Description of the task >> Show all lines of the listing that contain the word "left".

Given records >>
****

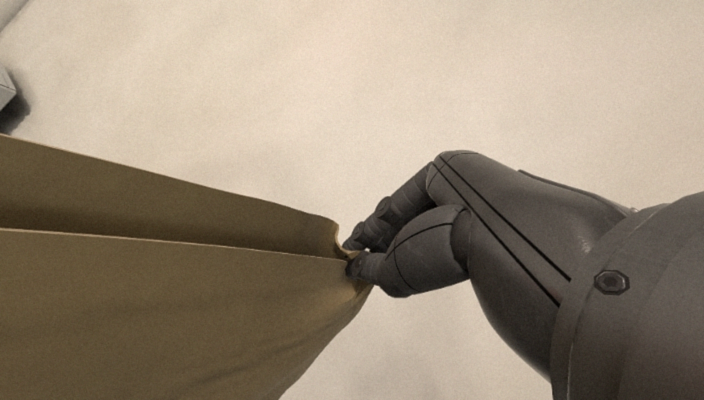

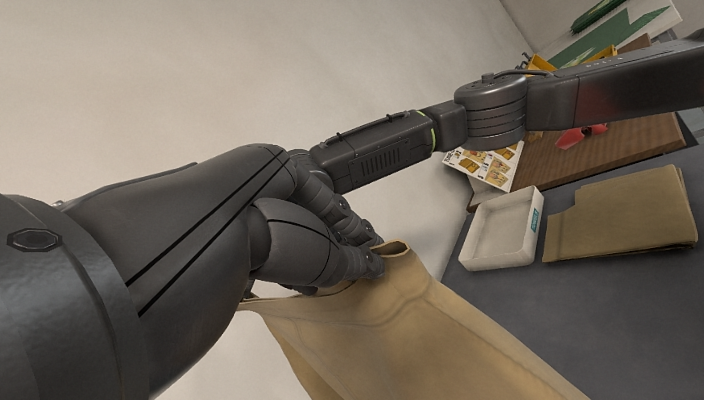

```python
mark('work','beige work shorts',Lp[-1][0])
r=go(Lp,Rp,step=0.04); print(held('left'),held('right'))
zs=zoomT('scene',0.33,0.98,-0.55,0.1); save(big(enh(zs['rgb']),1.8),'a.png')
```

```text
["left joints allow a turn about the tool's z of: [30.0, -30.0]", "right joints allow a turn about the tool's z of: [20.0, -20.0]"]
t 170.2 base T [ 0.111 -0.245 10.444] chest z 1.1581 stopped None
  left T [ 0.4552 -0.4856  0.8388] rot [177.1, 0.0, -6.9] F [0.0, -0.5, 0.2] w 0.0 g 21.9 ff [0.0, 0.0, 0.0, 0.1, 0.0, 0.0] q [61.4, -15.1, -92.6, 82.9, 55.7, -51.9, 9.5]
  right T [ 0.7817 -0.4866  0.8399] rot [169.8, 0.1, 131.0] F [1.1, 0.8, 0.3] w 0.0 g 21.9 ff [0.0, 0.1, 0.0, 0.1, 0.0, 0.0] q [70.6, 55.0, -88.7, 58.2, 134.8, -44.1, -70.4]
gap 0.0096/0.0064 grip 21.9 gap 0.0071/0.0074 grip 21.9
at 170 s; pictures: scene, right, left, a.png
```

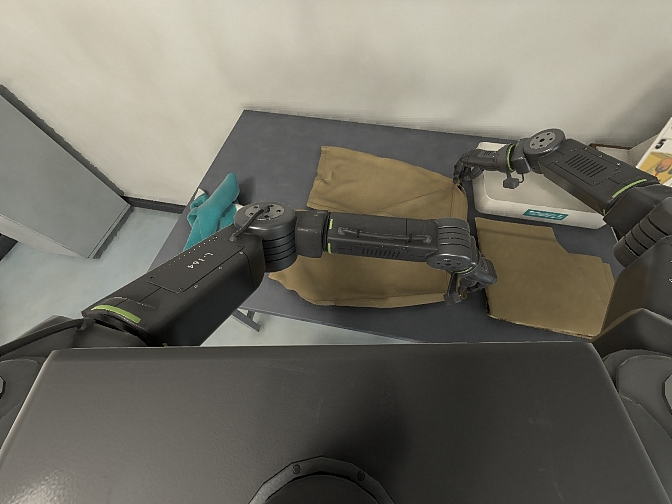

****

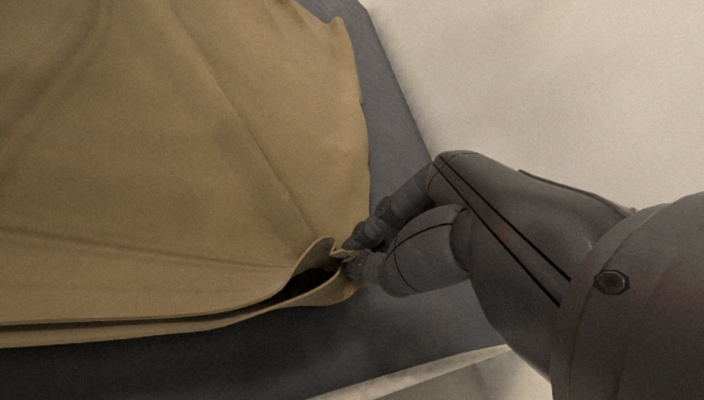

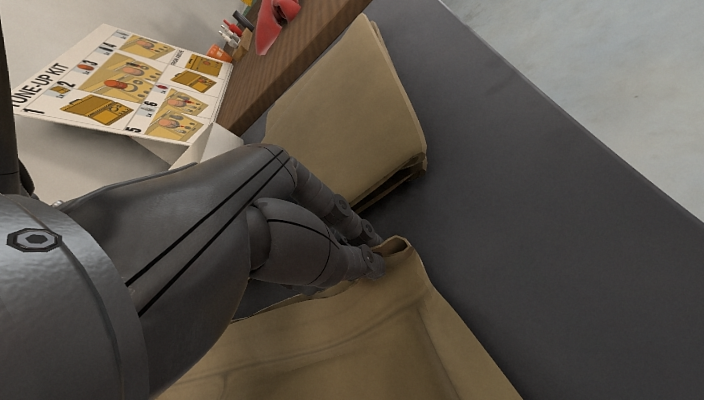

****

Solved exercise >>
r=go(Lp,Rp,step=0.04); print(held('left'),held('right'))
["left joints allow a turn about the tool's z of: [30.0, -30.0]", "right joints allow a turn about the tool's z of: [20.0, -20.0]"]
  left T [ 0.4552 -0.4856  0.8388] rot [177.1, 0.0, -6.9] F [0.0, -0.5, 0.2] w 0.0 g 21.9 ff [0.0, 0.0, 0.0, 0.1, 0.0, 0.0] q [61.4, -15.1, -92.6, 82.9, 55.7, -51.9, 9.5]
at 170 s; pictures: scene, right, left, a.png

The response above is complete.